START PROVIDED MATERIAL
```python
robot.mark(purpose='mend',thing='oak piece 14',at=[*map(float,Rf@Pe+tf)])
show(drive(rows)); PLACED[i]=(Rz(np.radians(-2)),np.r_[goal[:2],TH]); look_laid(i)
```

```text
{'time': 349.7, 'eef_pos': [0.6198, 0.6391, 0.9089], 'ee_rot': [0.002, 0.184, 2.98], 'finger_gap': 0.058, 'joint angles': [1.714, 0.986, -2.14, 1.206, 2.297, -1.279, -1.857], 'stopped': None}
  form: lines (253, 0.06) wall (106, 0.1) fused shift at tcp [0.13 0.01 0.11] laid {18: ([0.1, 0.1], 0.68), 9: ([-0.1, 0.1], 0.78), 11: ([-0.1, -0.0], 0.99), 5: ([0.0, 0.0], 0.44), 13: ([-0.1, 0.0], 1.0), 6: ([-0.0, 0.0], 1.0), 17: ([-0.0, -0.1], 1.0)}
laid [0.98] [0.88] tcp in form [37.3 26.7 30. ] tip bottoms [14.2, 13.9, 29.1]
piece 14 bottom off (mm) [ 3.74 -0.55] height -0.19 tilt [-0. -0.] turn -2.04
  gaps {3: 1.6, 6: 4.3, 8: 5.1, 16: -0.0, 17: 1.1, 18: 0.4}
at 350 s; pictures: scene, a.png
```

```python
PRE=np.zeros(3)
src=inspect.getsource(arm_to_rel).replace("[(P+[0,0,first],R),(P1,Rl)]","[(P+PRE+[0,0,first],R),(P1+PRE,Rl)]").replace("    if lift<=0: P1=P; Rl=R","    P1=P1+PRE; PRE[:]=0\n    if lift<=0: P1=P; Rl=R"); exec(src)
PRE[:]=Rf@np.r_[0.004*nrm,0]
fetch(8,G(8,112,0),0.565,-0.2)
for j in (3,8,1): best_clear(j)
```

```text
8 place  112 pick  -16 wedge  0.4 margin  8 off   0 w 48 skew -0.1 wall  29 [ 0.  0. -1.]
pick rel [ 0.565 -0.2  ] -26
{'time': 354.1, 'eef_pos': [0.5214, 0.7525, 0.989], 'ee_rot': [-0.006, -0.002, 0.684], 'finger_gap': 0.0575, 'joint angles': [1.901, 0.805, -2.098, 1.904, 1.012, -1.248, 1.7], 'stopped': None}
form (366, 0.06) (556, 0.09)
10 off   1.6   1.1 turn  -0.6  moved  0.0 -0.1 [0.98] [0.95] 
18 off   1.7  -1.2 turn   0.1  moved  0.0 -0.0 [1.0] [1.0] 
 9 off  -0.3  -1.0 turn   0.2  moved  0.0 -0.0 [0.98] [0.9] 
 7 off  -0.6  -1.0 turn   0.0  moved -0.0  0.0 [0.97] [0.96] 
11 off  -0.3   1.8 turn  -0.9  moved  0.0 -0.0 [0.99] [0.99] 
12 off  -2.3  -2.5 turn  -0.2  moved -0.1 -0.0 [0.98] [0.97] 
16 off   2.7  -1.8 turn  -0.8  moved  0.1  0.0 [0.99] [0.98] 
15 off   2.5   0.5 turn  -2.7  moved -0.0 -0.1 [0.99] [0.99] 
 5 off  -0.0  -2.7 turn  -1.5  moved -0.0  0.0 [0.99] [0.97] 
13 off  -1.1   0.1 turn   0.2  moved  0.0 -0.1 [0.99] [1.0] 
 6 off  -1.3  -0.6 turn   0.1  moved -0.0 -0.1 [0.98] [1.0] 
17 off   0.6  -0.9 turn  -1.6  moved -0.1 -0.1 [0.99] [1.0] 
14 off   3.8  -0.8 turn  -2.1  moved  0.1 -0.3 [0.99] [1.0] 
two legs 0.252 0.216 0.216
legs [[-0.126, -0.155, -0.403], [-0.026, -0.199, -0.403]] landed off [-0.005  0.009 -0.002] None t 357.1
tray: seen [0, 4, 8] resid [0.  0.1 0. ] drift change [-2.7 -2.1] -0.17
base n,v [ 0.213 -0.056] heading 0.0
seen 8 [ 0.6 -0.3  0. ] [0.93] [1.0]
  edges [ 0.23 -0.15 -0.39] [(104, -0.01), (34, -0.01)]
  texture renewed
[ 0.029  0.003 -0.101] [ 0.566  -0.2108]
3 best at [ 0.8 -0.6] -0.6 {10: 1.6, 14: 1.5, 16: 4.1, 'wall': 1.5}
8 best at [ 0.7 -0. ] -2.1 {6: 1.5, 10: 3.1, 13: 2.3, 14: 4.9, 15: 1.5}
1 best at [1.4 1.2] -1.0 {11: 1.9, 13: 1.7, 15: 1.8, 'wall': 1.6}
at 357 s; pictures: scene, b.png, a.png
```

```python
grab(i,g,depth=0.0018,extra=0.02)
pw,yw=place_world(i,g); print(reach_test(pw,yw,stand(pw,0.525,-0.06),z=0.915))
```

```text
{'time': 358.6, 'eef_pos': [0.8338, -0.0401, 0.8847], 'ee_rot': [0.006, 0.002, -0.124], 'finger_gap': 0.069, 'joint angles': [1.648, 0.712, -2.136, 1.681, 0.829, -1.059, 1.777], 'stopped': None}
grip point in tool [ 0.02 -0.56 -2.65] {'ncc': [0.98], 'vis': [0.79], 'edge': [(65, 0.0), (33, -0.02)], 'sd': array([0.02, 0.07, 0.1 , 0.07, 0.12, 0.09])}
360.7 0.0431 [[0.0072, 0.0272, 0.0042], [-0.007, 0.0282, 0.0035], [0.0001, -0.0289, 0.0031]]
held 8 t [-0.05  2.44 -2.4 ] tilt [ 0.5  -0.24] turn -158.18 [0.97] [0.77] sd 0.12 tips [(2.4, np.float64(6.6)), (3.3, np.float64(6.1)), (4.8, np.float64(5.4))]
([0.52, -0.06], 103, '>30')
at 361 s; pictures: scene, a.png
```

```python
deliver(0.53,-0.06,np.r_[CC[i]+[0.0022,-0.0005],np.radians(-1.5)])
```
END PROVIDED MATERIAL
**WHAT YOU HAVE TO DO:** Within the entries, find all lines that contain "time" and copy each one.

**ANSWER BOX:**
{'time': 349.7, 'eef_pos': [0.6198, 0.6391, 0.9089], 'ee_rot': [0.002, 0.184, 2.98], 'finger_gap': 0.058, 'joint angles': [1.714, 0.986, -2.14, 1.206, 2.297, -1.279, -1.857], 'stopped': None}
{'time': 354.1, 'eef_pos': [0.5214, 0.7525, 0.989], 'ee_rot': [-0.006, -0.002, 0.684], 'finger_gap': 0.0575, 'joint angles': [1.901, 0.805, -2.098, 1.904, 1.012, -1.248, 1.7], 'stopped': None}
{'time': 358.6, 'eef_pos': [0.8338, -0.0401, 0.8847], 'ee_rot': [0.006, 0.002, -0.124], 'finger_gap': 0.069, 'joint angles': [1.648, 0.712, -2.136, 1.681, 0.829, -1.059, 1.777], 'stopped': None}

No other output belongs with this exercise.